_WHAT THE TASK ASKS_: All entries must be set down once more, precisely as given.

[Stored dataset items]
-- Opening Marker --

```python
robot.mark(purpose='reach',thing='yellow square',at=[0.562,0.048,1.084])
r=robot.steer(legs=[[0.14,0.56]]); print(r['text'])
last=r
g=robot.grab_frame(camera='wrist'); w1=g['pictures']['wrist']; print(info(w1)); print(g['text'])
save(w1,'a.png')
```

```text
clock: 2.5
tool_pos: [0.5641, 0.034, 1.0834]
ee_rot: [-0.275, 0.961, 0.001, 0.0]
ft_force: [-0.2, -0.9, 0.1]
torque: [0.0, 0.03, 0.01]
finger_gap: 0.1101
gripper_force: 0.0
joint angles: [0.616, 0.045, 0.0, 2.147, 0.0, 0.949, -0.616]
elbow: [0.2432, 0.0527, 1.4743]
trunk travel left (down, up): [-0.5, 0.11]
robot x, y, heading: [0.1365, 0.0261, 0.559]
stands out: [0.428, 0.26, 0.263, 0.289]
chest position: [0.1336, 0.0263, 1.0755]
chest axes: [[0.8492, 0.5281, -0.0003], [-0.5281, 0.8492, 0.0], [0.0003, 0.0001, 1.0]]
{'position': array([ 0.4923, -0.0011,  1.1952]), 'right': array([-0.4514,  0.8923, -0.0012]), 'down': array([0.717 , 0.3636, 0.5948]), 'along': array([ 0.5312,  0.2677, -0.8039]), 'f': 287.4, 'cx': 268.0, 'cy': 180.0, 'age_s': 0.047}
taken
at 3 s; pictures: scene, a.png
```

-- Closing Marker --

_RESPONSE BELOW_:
```python
robot.mark(purpose='reach',thing='yellow square',at=[0.562,0.048,1.084])
r=robot.steer(legs=[[0.14,0.56]]); print(r['text'])
last=r
g=robot.grab_frame(camera='wrist'); w1=g['pictures']['wrist']; print(info(w1)); print(g['text'])
save(w1,'a.png')
```

```text
clock: 2.5
tool_pos: [0.5641, 0.034, 1.0834]
ee_rot: [-0.275, 0.961, 0.001, 0.0]
ft_force: [-0.2, -0.9, 0.1]
torque: [0.0, 0.03, 0.01]
finger_gap: 0.1101
gripper_force: 0.0
joint angles: [0.616, 0.045, 0.0, 2.147, 0.0, 0.949, -0.616]
elbow: [0.2432, 0.0527, 1.4743]
trunk travel left (down, up): [-0.5, 0.11]
robot x, y, heading: [0.1365, 0.0261, 0.559]
stands out: [0.428, 0.26, 0.263, 0.289]
chest position: [0.1336, 0.0263, 1.0755]
chest axes: [[0.8492, 0.5281, -0.0003], [-0.5281, 0.8492, 0.0], [0.0003, 0.0001, 1.0]]
{'position': array([ 0.4923, -0.0011,  1.1952]), 'right': array([-0.4514,  0.8923, -0.0012]), 'down': array([0.717 , 0.3636, 0.5948]), 'along': array([ 0.5312,  0.2677, -0.8039]), 'f': 287.4, 'cx': 268.0, 'cy': 180.0, 'age_s': 0.047}
taken
at 3 s; pictures: scene, a.png
```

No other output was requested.